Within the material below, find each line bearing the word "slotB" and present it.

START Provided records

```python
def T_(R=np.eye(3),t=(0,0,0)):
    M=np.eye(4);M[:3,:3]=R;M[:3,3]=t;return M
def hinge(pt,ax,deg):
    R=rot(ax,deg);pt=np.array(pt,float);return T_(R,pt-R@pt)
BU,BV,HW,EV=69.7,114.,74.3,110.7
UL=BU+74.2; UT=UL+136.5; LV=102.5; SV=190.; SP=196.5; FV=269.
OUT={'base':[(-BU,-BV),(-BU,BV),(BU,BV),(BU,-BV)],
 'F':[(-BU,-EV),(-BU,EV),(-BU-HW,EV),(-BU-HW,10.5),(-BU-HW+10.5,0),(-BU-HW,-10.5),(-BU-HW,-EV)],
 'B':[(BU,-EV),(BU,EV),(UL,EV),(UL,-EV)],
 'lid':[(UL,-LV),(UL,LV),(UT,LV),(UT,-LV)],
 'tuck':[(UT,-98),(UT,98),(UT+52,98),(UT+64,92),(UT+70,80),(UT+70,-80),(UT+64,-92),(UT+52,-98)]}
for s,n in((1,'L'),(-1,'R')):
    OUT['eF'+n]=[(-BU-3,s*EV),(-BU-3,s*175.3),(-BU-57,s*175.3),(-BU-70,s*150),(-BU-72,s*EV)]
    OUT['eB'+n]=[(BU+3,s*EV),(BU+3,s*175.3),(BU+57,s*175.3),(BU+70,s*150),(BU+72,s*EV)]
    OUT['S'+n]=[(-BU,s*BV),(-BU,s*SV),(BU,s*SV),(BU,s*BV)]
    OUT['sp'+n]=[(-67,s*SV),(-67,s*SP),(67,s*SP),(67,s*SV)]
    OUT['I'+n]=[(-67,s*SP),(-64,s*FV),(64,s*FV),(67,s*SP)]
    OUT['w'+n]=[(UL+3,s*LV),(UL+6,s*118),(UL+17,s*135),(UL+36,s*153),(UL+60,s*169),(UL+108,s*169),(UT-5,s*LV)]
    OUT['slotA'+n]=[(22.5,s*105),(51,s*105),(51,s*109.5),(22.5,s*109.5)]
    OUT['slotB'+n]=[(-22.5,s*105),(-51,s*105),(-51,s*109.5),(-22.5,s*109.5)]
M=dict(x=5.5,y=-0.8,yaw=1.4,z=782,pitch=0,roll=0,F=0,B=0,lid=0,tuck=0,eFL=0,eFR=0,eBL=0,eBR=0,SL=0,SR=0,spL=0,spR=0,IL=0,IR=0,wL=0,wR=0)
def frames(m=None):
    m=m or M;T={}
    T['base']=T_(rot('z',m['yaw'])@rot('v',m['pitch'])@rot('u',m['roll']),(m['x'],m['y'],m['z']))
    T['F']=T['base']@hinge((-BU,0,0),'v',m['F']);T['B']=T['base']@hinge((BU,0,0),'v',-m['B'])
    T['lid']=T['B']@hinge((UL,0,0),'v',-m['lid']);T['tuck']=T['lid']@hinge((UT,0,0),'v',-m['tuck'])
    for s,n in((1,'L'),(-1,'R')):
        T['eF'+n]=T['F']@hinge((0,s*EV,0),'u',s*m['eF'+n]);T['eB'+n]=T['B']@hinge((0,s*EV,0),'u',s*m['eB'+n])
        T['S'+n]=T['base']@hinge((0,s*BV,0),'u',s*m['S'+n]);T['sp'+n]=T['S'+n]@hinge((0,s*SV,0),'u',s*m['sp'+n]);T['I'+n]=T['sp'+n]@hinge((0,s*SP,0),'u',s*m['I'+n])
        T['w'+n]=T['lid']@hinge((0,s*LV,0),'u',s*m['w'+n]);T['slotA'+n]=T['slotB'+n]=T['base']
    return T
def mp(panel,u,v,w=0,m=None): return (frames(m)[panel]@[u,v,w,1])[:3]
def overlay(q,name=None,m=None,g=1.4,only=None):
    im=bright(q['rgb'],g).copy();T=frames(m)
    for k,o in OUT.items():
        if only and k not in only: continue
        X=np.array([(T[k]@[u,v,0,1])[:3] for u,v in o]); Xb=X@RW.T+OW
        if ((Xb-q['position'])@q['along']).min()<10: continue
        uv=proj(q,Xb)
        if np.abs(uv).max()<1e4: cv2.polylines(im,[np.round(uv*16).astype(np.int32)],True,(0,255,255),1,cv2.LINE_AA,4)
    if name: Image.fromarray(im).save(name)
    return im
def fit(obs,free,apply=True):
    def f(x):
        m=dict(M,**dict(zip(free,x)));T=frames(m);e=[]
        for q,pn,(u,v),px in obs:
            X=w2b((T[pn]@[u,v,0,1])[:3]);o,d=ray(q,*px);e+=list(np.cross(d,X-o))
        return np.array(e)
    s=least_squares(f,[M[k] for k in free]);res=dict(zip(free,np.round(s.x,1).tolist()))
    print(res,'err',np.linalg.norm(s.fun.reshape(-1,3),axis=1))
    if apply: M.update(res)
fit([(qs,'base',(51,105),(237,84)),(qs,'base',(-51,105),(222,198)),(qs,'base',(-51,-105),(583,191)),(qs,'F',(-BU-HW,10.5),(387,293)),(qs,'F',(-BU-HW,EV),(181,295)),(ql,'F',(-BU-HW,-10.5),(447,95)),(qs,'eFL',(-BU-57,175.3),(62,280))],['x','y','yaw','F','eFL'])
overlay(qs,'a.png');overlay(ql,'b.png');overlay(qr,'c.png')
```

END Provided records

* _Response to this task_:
    OUT['slotB'+n]=[(-22.5,s*105),(-51,s*105),(-51,s*109.5),(-22.5,s*109.5)]
        T['w'+n]=T['lid']@hinge((0,s*LV,0),'u',s*m['w'+n]);T['slotA'+n]=T['slotB'+n]=T['base']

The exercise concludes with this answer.